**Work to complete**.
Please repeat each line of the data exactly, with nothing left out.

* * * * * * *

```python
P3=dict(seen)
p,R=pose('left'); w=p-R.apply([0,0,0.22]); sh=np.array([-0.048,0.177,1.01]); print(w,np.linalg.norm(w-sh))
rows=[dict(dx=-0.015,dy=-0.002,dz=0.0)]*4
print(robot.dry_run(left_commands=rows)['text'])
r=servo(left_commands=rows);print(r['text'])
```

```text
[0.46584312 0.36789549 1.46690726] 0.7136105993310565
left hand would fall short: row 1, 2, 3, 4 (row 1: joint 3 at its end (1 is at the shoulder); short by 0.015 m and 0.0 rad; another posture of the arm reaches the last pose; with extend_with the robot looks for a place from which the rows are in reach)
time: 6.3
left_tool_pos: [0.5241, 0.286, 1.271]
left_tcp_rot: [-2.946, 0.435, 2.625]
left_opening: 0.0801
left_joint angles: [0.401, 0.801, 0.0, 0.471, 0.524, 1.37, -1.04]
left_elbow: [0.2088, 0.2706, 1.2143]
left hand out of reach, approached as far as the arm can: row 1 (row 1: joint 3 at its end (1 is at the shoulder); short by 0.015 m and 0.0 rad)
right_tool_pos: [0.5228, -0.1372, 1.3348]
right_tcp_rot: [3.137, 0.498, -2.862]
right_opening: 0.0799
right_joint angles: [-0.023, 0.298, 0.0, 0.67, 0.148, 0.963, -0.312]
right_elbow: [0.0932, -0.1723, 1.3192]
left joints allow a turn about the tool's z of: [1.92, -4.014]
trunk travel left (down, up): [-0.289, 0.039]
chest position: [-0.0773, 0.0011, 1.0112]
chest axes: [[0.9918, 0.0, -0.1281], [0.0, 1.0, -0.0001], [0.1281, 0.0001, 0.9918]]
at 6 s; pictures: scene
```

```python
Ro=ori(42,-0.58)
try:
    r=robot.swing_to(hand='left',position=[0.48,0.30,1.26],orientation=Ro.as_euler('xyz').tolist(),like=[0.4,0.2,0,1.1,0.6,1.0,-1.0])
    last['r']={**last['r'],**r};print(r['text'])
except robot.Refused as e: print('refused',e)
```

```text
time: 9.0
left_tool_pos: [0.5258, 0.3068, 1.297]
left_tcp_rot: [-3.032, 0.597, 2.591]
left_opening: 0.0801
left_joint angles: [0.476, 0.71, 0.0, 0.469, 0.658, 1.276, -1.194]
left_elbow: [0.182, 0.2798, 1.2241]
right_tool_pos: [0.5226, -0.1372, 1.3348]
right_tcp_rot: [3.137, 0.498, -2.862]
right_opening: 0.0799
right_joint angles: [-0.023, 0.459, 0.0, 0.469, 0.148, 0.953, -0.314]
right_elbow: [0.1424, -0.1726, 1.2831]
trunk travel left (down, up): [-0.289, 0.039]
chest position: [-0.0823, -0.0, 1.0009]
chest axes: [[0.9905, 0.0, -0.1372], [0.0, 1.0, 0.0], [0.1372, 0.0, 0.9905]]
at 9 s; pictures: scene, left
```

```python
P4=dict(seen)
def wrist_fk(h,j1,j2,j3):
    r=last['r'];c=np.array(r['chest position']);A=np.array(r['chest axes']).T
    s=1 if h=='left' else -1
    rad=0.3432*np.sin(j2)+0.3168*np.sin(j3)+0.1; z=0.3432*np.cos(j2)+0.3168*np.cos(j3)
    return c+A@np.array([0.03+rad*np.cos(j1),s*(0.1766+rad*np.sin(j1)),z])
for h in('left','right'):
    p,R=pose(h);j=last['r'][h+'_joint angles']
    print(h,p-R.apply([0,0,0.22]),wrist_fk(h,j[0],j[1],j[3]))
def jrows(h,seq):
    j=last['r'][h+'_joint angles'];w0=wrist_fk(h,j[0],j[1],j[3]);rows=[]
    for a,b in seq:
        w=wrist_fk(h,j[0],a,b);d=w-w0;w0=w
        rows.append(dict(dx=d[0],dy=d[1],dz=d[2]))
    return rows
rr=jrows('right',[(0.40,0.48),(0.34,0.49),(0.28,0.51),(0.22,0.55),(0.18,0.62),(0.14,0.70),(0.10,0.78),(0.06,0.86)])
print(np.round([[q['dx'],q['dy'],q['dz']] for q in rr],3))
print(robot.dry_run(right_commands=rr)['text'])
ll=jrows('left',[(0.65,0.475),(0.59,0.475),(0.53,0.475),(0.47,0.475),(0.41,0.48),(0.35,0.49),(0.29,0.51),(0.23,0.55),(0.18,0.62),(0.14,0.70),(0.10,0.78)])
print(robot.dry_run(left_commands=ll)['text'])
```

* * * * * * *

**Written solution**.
```python
P3=dict(seen)
p,R=pose('left'); w=p-R.apply([0,0,0.22]); sh=np.array([-0.048,0.177,1.01]); print(w,np.linalg.norm(w-sh))
rows=[dict(dx=-0.015,dy=-0.002,dz=0.0)]*4
print(robot.dry_run(left_commands=rows)['text'])
r=servo(left_commands=rows);print(r['text'])
```

```text
[0.46584312 0.36789549 1.46690726] 0.7136105993310565
left hand would fall short: row 1, 2, 3, 4 (row 1: joint 3 at its end (1 is at the shoulder); short by 0.015 m and 0.0 rad; another posture of the arm reaches the last pose; with extend_with the robot looks for a place from which the rows are in reach)
time: 6.3
left_tool_pos: [0.5241, 0.286, 1.271]
left_tcp_rot: [-2.946, 0.435, 2.625]
left_opening: 0.0801
left_joint angles: [0.401, 0.801, 0.0, 0.471, 0.524, 1.37, -1.04]
left_elbow: [0.2088, 0.2706, 1.2143]
left hand out of reach, approached as far as the arm can: row 1 (row 1: joint 3 at its end (1 is at the shoulder); short by 0.015 m and 0.0 rad)
right_tool_pos: [0.5228, -0.1372, 1.3348]
right_tcp_rot: [3.137, 0.498, -2.862]
right_opening: 0.0799
right_joint angles: [-0.023, 0.298, 0.0, 0.67, 0.148, 0.963, -0.312]
right_elbow: [0.0932, -0.1723, 1.3192]
left joints allow a turn about the tool's z of: [1.92, -4.014]
trunk travel left (down, up): [-0.289, 0.039]
chest position: [-0.0773, 0.0011, 1.0112]
chest axes: [[0.9918, 0.0, -0.1281], [0.0, 1.0, -0.0001], [0.1281, 0.0001, 0.9918]]
at 6 s; pictures: scene
```

```python
Ro=ori(42,-0.58)
try:
    r=robot.swing_to(hand='left',position=[0.48,0.30,1.26],orientation=Ro.as_euler('xyz').tolist(),like=[0.4,0.2,0,1.1,0.6,1.0,-1.0])
    last['r']={**last['r'],**r};print(r['text'])
except robot.Refused as e: print('refused',e)
```

```text
time: 9.0
left_tool_pos: [0.5258, 0.3068, 1.297]
left_tcp_rot: [-3.032, 0.597, 2.591]
left_opening: 0.0801
left_joint angles: [0.476, 0.71, 0.0, 0.469, 0.658, 1.276, -1.194]
left_elbow: [0.182, 0.2798, 1.2241]
right_tool_pos: [0.5226, -0.1372, 1.3348]
right_tcp_rot: [3.137, 0.498, -2.862]
right_opening: 0.0799
right_joint angles: [-0.023, 0.459, 0.0, 0.469, 0.148, 0.953, -0.314]
right_elbow: [0.1424, -0.1726, 1.2831]
trunk travel left (down, up): [-0.289, 0.039]
chest position: [-0.0823, -0.0, 1.0009]
chest axes: [[0.9905, 0.0, -0.1372], [0.0, 1.0, 0.0], [0.1372, 0.0, 0.9905]]
at 9 s; pictures: scene, left
```

```python
P4=dict(seen)
def wrist_fk(h,j1,j2,j3):
    r=last['r'];c=np.array(r['chest position']);A=np.array(r['chest axes']).T
    s=1 if h=='left' else -1
    rad=0.3432*np.sin(j2)+0.3168*np.sin(j3)+0.1; z=0.3432*np.cos(j2)+0.3168*np.cos(j3)
    return c+A@np.array([0.03+rad*np.cos(j1),s*(0.1766+rad*np.sin(j1)),z])
for h in('left','right'):
    p,R=pose(h);j=last['r'][h+'_joint angles']
    print(h,p-R.apply([0,0,0.22]),wrist_fk(h,j[0],j[1],j[3]))
def jrows(h,seq):
    j=last['r'][h+'_joint angles'];w0=wrist_fk(h,j[0],j[1],j[3]);rows=[]
    for a,b in seq:
        w=wrist_fk(h,j[0],a,b);d=w-w0;w0=w
        rows.append(dict(dx=d[0],dy=d[1],dz=d[2]))
    return rows
rr=jrows('right',[(0.40,0.48),(0.34,0.49),(0.28,0.51),(0.22,0.55),(0.18,0.62),(0.14,0.70),(0.10,0.78),(0.06,0.86)])
print(np.round([[q['dx'],q['dy'],q['dz']] for q in rr],3))
print(robot.dry_run(right_commands=rr)['text'])
ll=jrows('left',[(0.65,0.475),(0.59,0.475),(0.53,0.475),(0.47,0.475),(0.41,0.48),(0.35,0.49),(0.29,0.51),(0.23,0.55),(0.18,0.62),(0.14,0.70),(0.10,0.78)])
print(robot.dry_run(left_commands=ll)['text'])
```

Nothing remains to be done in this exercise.